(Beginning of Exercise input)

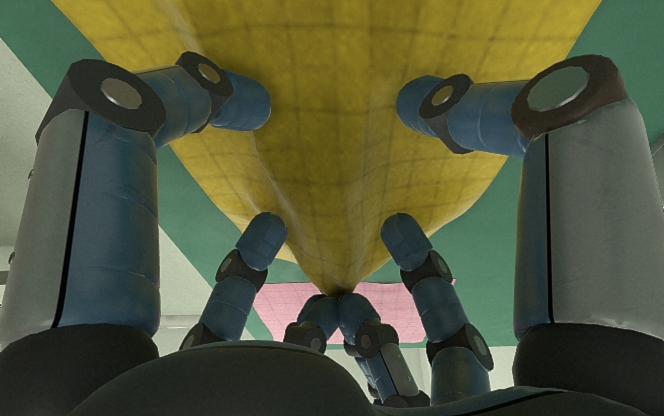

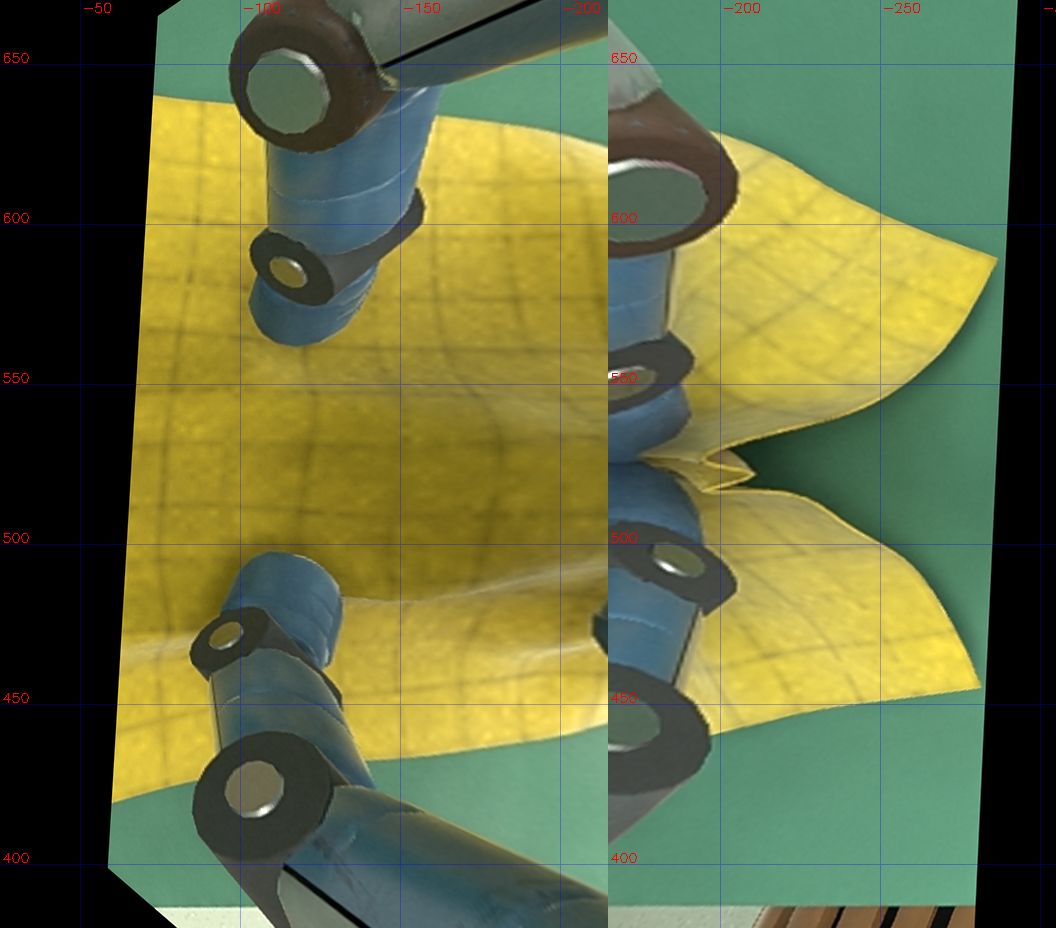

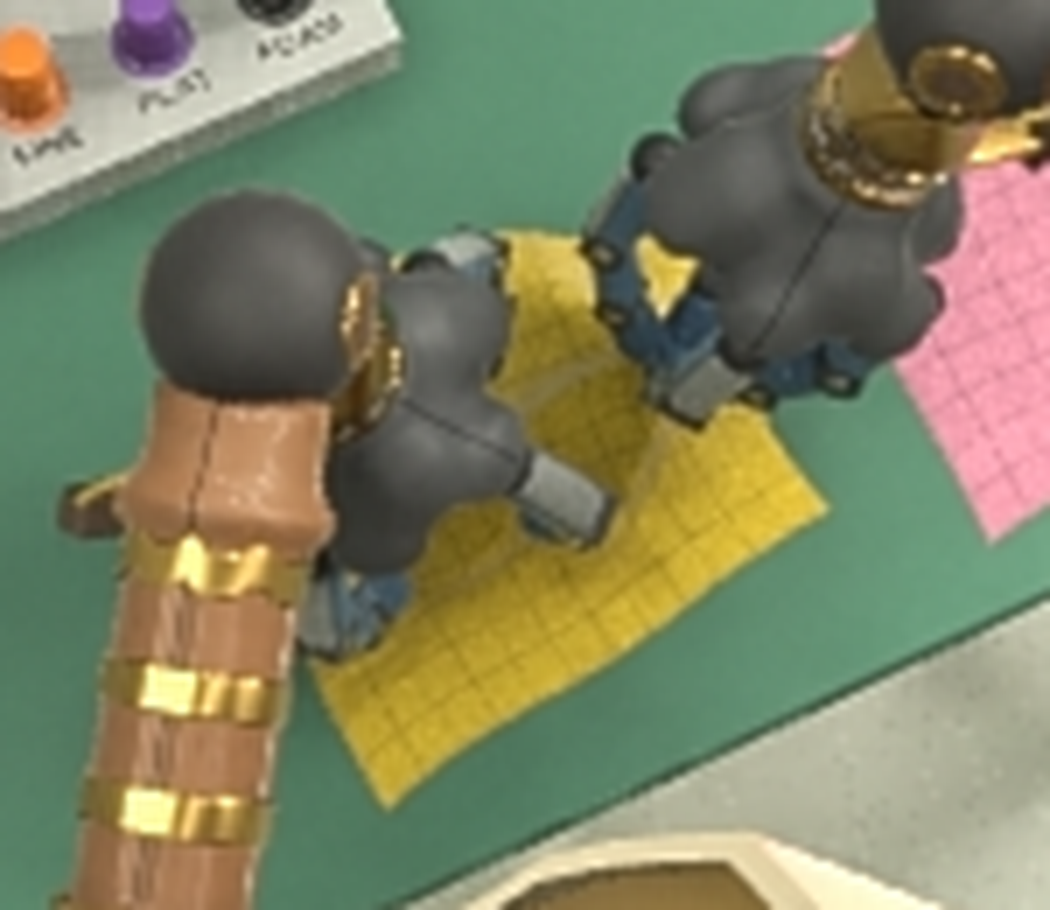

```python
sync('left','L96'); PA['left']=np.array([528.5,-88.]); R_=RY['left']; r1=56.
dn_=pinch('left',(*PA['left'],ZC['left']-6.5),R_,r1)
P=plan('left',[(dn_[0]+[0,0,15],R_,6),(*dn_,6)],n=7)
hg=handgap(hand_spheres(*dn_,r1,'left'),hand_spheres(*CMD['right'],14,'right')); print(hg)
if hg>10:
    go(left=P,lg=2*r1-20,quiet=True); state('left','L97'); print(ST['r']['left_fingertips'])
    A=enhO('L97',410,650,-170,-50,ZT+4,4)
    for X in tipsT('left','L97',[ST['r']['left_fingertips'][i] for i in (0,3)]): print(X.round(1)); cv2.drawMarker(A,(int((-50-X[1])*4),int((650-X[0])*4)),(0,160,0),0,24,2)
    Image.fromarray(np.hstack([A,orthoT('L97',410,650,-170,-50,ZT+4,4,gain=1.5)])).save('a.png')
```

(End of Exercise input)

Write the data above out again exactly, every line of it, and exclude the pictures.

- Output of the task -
```python
sync('left','L96'); PA['left']=np.array([528.5,-88.]); R_=RY['left']; r1=56.
dn_=pinch('left',(*PA['left'],ZC['left']-6.5),R_,r1)
P=plan('left',[(dn_[0]+[0,0,15],R_,6),(*dn_,6)],n=7)
hg=handgap(hand_spheres(*dn_,r1,'left'),hand_spheres(*CMD['right'],14,'right')); print(hg)
if hg>10:
    go(left=P,lg=2*r1-20,quiet=True); state('left','L97'); print(ST['r']['left_fingertips'])
    A=enhO('L97',410,650,-170,-50,ZT+4,4)
    for X in tipsT('left','L97',[ST['r']['left_fingertips'][i] for i in (0,3)]): print(X.round(1)); cv2.drawMarker(A,(int((-50-X[1])*4),int((650-X[0])*4)),(0,160,0),0,24,2)
    Image.fromarray(np.hstack([A,orthoT('L97',410,650,-170,-50,ZT+4,4,gain=1.5)])).save('a.png')
```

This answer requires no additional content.